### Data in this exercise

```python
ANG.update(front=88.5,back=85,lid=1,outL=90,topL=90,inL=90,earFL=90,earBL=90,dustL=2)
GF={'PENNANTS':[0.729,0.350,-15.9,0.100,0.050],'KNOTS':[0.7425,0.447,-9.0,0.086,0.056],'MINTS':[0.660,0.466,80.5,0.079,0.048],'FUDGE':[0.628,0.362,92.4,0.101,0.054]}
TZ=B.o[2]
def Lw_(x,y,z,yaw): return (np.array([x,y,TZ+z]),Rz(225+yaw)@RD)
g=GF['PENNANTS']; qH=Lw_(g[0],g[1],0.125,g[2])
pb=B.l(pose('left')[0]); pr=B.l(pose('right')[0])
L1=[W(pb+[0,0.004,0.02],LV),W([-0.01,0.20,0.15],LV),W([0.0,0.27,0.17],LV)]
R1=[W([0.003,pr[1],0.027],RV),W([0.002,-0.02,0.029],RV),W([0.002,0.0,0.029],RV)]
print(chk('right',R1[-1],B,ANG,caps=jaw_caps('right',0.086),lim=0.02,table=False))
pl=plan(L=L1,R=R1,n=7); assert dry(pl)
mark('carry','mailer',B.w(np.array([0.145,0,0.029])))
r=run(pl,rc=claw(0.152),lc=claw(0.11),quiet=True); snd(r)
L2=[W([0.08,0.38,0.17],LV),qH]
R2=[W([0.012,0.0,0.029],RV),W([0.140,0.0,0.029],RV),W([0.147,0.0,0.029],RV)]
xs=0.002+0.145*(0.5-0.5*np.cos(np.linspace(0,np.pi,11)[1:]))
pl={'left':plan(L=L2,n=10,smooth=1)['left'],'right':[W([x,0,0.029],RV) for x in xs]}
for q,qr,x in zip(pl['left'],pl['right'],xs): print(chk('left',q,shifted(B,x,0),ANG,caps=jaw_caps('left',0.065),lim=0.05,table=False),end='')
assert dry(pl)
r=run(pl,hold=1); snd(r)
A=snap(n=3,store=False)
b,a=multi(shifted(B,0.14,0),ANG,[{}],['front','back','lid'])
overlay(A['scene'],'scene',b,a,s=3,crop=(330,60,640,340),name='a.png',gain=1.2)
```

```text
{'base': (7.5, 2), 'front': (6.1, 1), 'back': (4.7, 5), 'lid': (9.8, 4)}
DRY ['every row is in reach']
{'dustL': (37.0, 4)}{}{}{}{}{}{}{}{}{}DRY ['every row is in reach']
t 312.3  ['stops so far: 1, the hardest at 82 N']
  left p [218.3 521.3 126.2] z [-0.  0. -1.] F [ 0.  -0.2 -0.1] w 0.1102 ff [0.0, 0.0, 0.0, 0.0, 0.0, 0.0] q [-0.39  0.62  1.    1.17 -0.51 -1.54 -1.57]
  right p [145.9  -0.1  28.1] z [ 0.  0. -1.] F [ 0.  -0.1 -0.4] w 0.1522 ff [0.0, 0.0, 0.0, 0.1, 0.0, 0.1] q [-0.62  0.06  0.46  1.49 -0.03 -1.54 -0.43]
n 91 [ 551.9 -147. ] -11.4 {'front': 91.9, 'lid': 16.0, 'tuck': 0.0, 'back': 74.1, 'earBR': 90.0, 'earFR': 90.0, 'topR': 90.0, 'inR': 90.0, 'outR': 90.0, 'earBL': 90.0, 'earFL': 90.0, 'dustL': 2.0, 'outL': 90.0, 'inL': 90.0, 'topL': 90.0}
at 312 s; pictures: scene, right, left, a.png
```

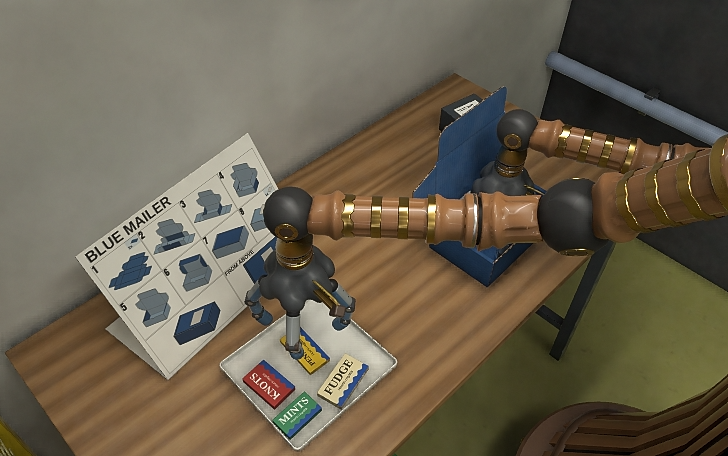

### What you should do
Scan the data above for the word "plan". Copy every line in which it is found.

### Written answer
pl=plan(L=L1,R=R1,n=7); assert dry(pl)
pl={'left':plan(L=L2,n=10,smooth=1)['left'],'right':[W([x,0,0.029],RV) for x in xs]}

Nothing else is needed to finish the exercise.